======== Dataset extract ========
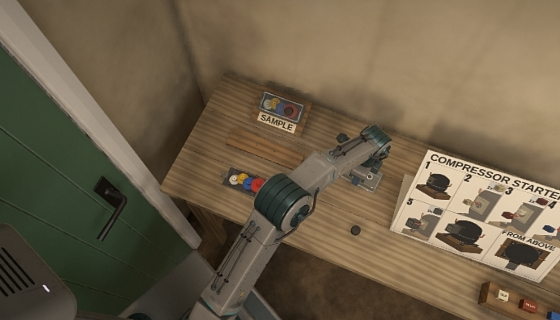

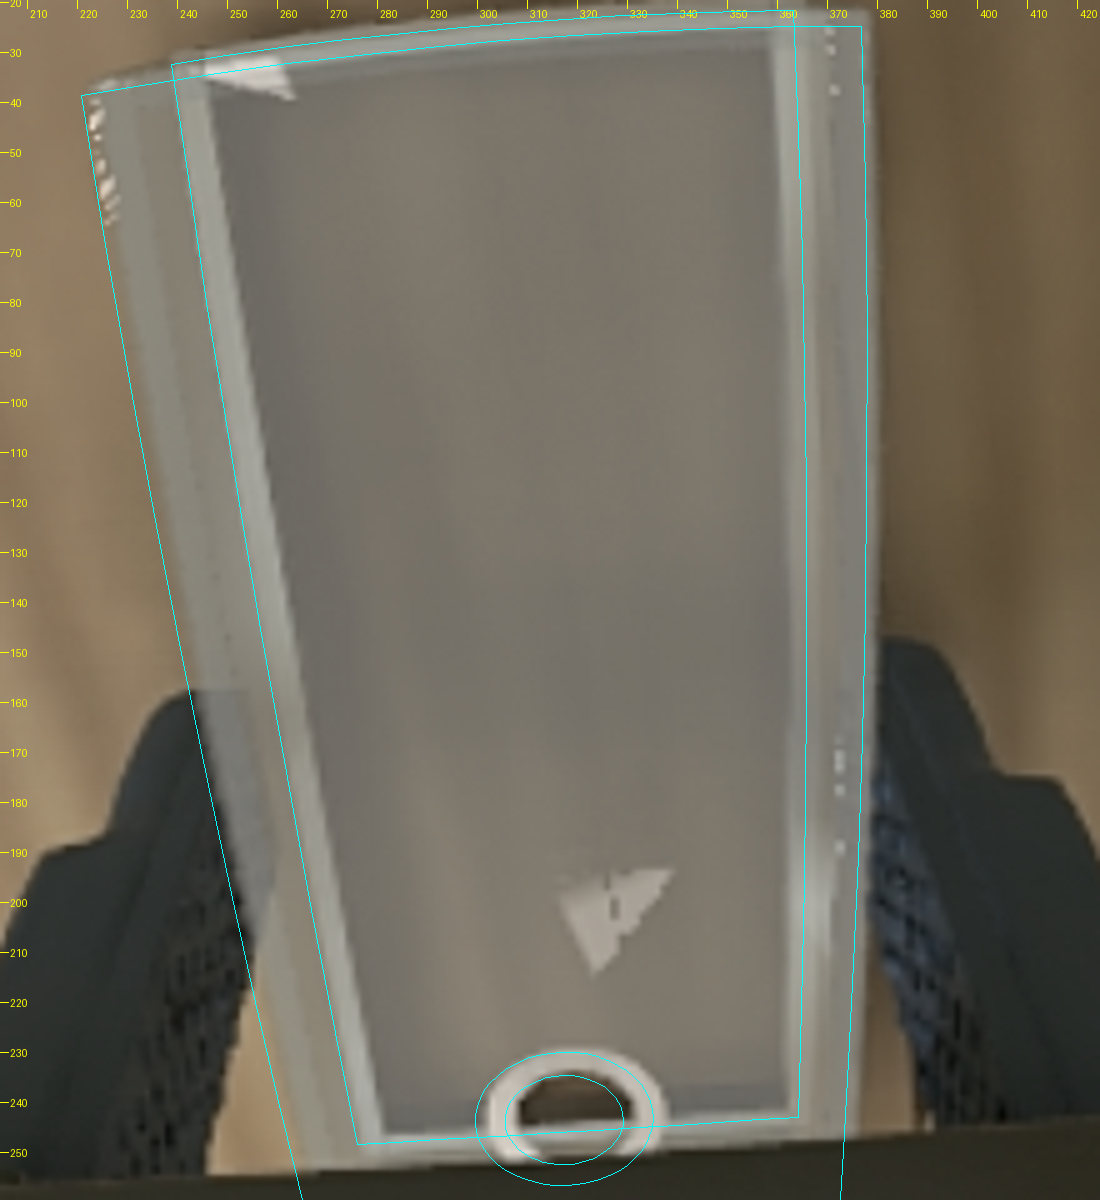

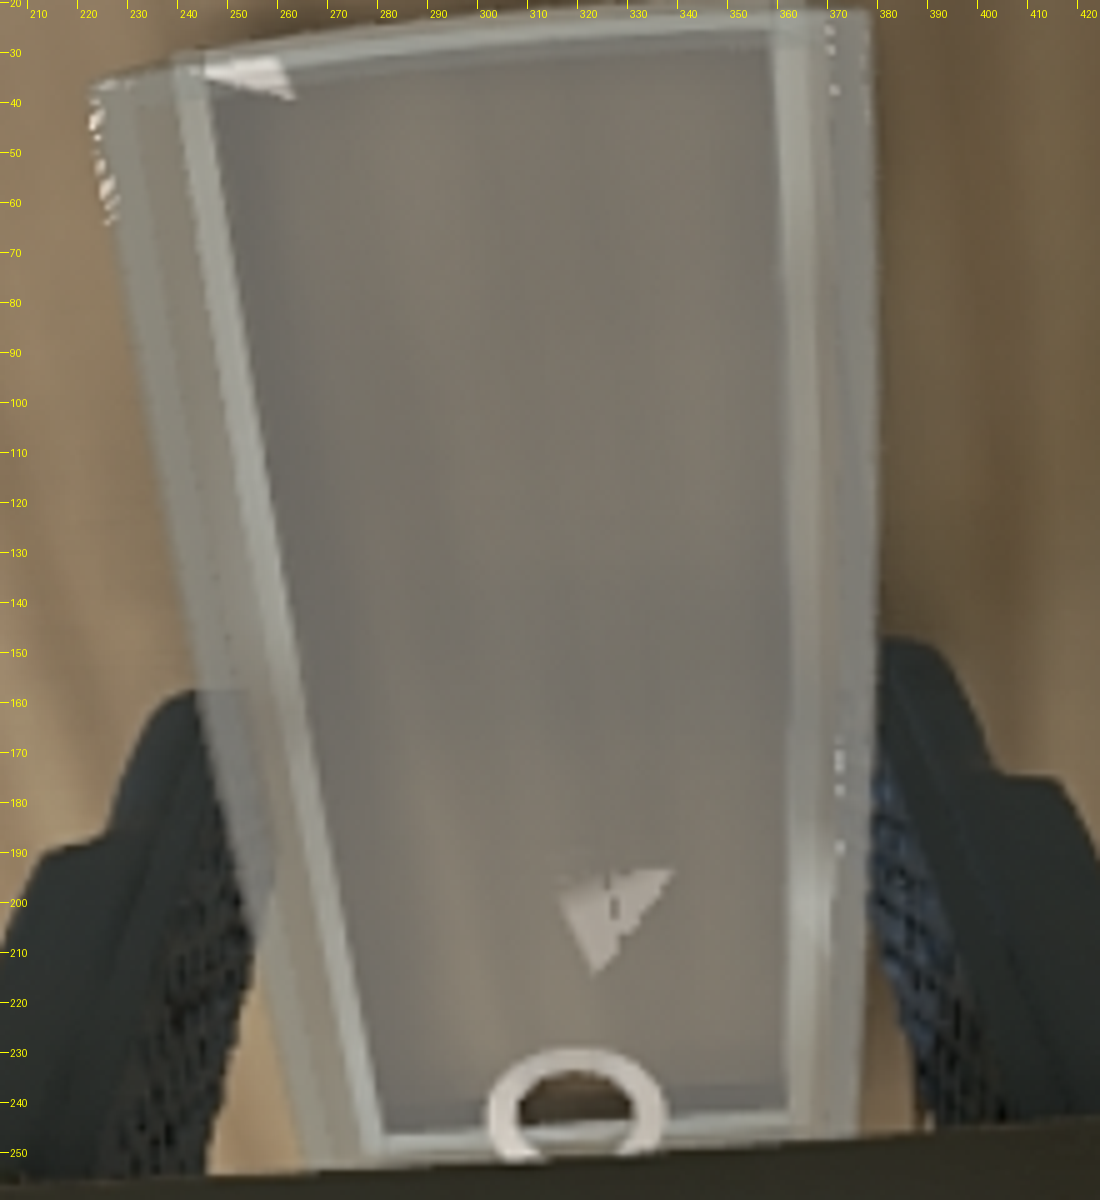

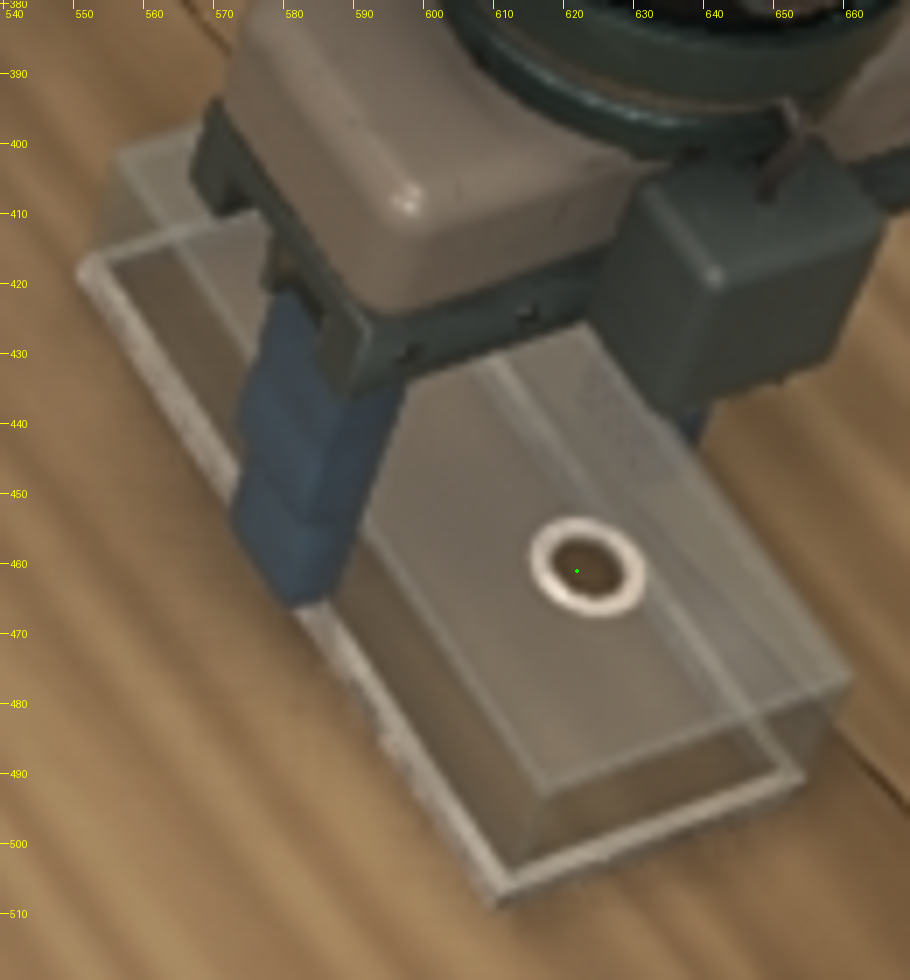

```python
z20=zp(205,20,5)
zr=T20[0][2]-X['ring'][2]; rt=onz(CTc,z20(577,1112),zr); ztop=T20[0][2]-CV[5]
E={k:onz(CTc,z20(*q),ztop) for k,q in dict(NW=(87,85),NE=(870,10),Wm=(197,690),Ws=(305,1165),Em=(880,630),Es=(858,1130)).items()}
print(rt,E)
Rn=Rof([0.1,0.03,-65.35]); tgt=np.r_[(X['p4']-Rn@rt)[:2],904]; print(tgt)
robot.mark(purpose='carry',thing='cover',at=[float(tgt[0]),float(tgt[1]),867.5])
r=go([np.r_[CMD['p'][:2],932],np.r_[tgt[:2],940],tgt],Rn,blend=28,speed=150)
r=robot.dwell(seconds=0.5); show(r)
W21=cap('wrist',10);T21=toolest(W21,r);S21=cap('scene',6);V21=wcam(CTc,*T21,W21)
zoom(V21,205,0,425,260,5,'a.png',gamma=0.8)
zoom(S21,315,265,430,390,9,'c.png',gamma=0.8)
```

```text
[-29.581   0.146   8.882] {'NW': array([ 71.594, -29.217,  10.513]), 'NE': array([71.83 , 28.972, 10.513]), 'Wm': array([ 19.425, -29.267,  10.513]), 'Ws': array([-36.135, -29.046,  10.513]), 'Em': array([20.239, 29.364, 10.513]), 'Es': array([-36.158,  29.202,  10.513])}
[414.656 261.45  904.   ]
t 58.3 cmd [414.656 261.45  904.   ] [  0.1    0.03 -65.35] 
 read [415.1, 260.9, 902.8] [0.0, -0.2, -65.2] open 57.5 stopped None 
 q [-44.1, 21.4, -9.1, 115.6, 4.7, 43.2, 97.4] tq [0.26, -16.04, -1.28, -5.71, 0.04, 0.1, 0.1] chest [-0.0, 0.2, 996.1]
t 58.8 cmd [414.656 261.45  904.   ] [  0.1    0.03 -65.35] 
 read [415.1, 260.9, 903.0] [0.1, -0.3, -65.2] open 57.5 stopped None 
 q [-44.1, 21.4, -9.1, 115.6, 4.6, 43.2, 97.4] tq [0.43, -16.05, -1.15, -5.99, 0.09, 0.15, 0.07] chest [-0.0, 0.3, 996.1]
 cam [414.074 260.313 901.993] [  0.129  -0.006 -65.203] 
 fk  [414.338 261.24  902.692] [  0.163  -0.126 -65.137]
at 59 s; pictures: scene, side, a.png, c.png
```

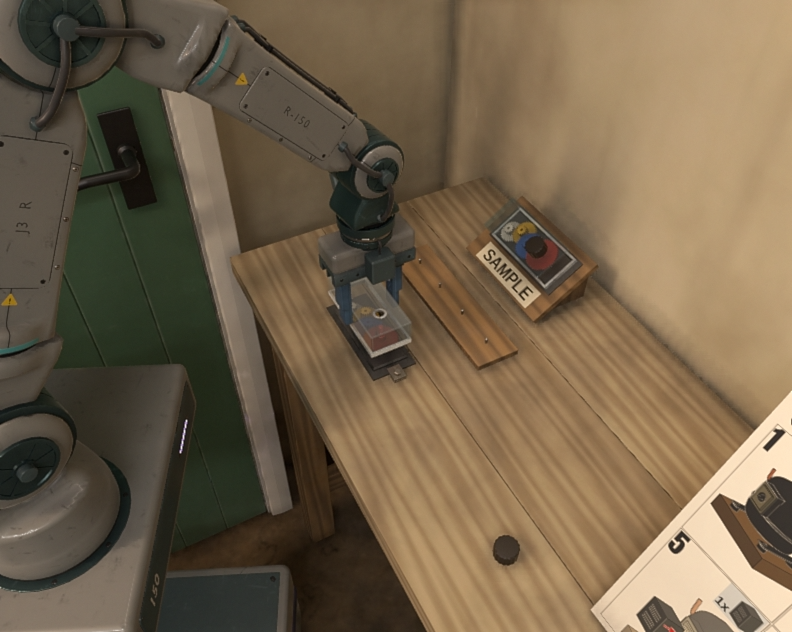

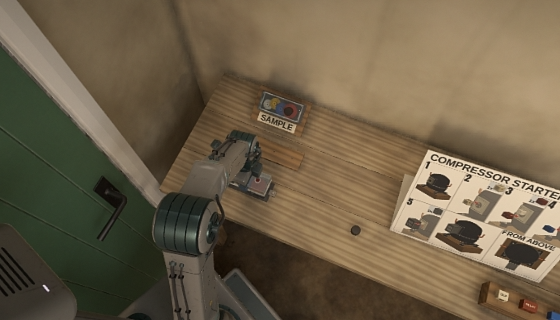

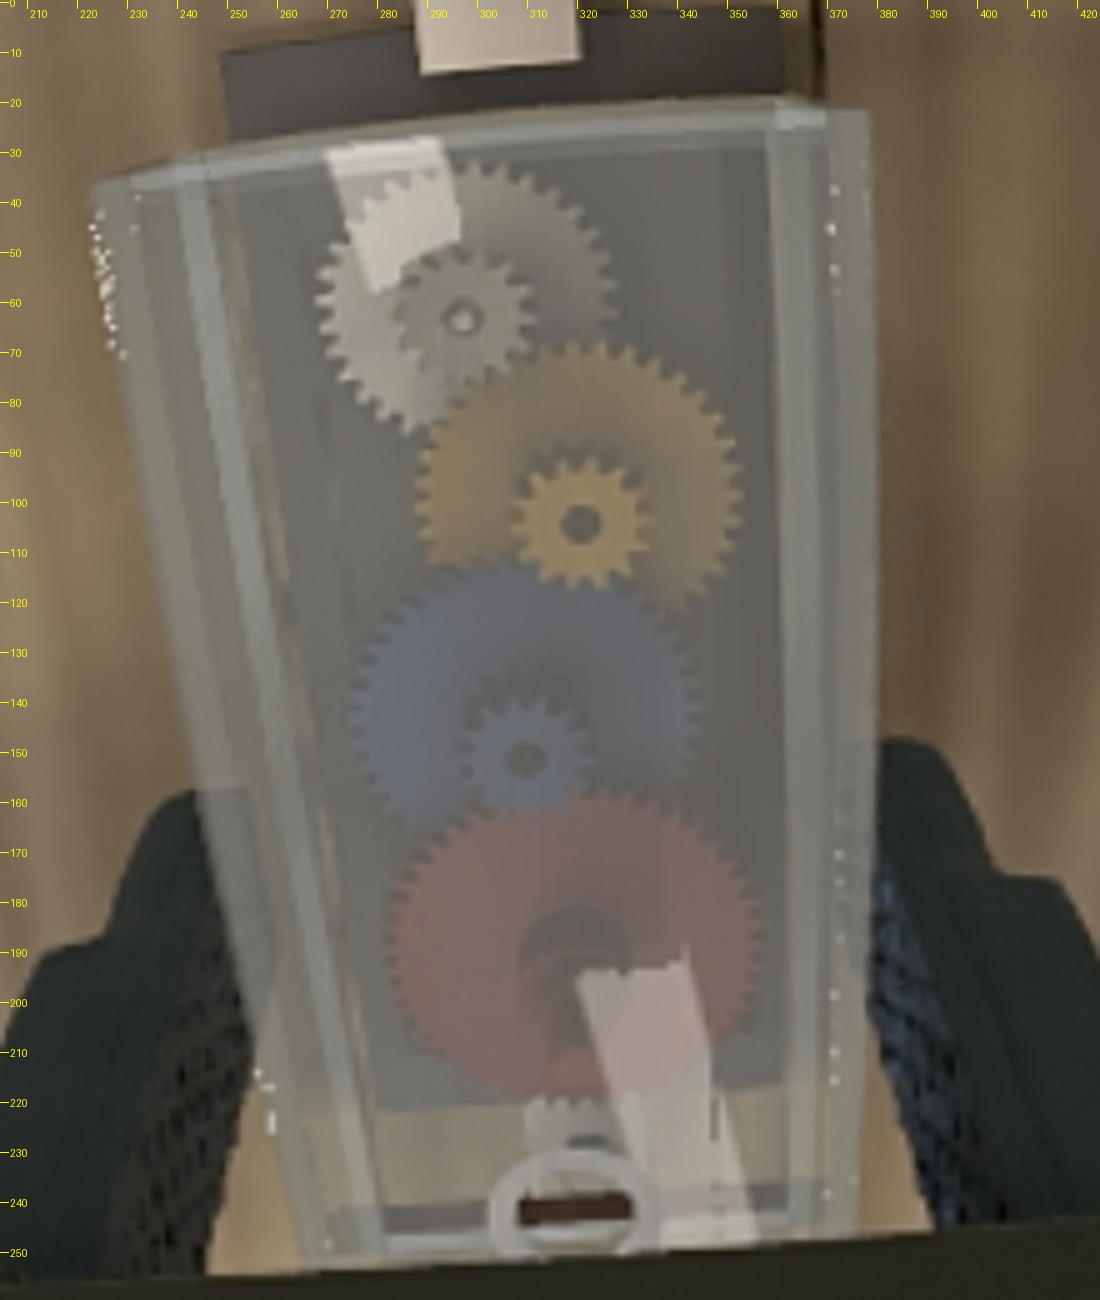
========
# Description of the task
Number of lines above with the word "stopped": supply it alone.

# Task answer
2